Immune Complex Disease (Serum Sickness)

Introduction

Essentials of Diagnosis

  • Fever, pruritus, and arthropathy.
  • Reaction is delayed in onset, usually 7-10 days, when specific IgG antibodies are generated against the allergen.
  • Immune complexes found circulating in serum or deposited in affected tissues.

General Considerations
Serum sickness reactions occur when immune complexes are formed by the binding of antigens (eg, drugs, heterologous serum) to antibodies. Deposition of these complexes in tissues or in vascular endothelium can produce immune complex-mediated tissue injury by activation of complement, generation of anaphylatoxins, chemoattraction of polymorphonuclear leukocytes, and tissue injury.
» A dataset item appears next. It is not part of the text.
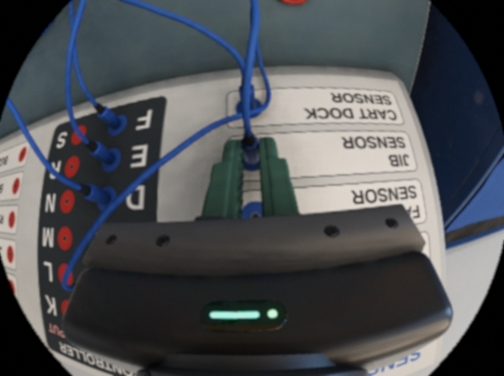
The commonly affected organs include skin (urticaria, vasculitis), joints (arthritis), and kidney (nephritis).

 

Clinical Findings

A. Symptoms and Signs
Constitutional symptoms, such as drug fever, are common.

B. Laboratory Findings
The specific IgG antibody may be present in sufficient quantity in serum to be detected by the precipitin-in-gel method. Detection of these precipitating antibodies by gel diffusion can be useful in the diagnosis of allergic bronchopulmonary aspergillosis or hypersensitivity pneumonitis. ELISA will detect antibodies present in lesser amounts.
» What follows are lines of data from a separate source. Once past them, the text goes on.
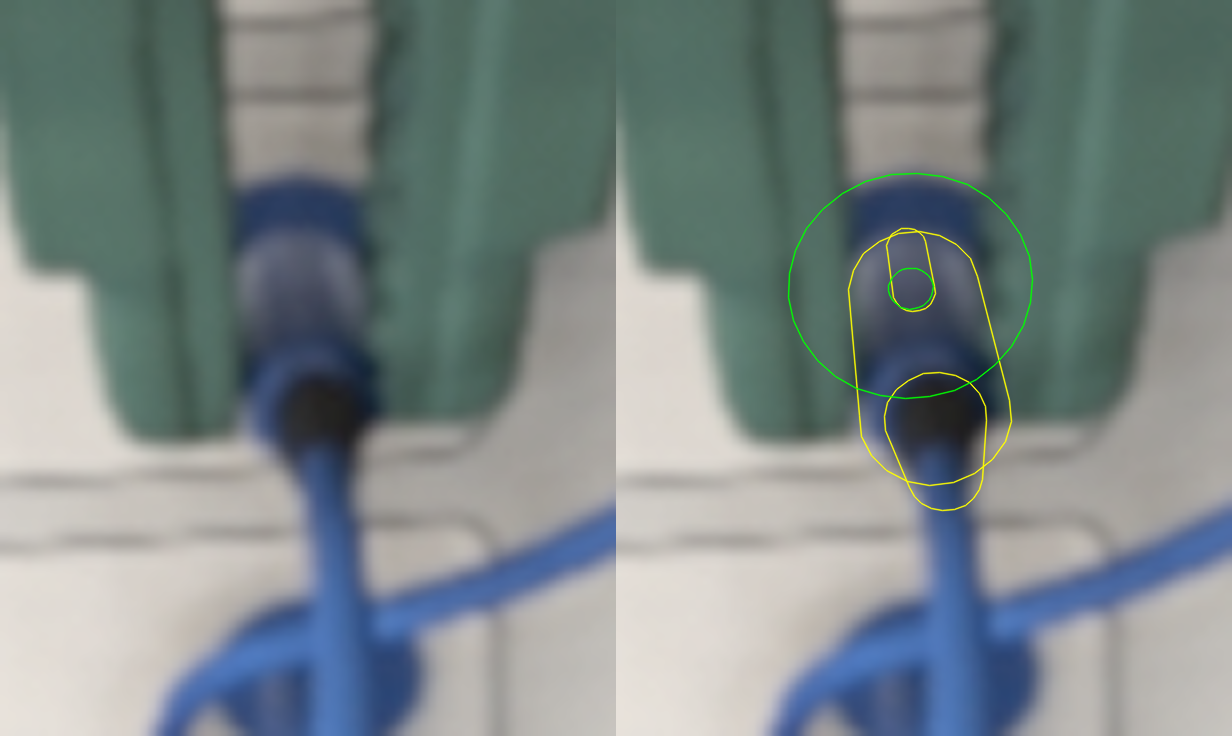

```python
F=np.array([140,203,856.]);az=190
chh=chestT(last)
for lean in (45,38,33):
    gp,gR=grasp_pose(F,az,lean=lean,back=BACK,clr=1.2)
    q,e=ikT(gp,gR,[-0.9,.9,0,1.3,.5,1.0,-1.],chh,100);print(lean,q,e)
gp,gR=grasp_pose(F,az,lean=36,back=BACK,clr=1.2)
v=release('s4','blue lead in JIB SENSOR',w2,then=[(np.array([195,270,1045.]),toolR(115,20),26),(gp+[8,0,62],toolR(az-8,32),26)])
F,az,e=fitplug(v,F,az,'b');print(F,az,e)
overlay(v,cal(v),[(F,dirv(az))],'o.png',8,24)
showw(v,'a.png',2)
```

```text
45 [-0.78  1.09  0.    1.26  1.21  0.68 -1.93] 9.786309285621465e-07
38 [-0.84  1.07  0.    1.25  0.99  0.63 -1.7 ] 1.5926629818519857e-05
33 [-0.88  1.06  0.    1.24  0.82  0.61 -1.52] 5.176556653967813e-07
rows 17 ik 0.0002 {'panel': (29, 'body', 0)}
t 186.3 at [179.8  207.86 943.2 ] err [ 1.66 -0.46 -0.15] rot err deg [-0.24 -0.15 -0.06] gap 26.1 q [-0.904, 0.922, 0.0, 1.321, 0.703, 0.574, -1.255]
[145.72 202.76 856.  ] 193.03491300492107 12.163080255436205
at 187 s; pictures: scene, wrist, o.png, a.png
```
Circulating antigen-nonspecific immune complexes can be detected in a variety of malignancies and in autoimmune, hypersensitivity, and infectious diseases. Immunohistochemical techniques can identify immune complexes or complement fragments deposited in tissue biopsy specimens. Depressed serum levels of C3, C4, or CH50 may be sought as nonspecific evidence of immune complex disease with consumption of soluble factors.
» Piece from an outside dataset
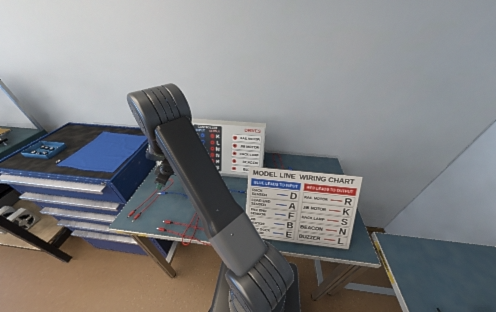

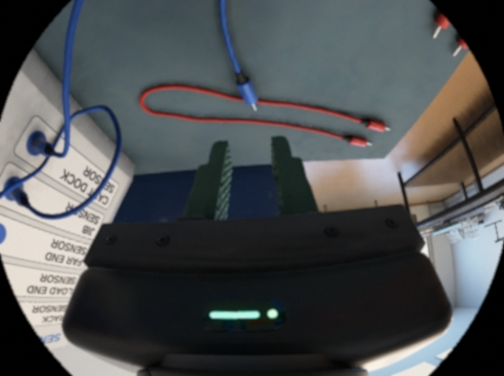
The erythrocyte sedimentation rate is increased, and other nonspecific laboratory findings may include elevated hepatic aminotransferases or reduced complement levels. Circulating immune complexes may be found, but current assays are limited in sensitivity. Evidence of nephritis may be found by observing red cell casts at urinalysis.

Treatment
This disease is self-limited, so treatment is usually conservative. Aspirin will relieve the arthralgias. Antihistamines and topical steroids will control the dermatitis. Corticosteroid therapy may be necessary for serious reactions -  especially glomerulonephritis, neuropathy, and other manifestations of vasculitis.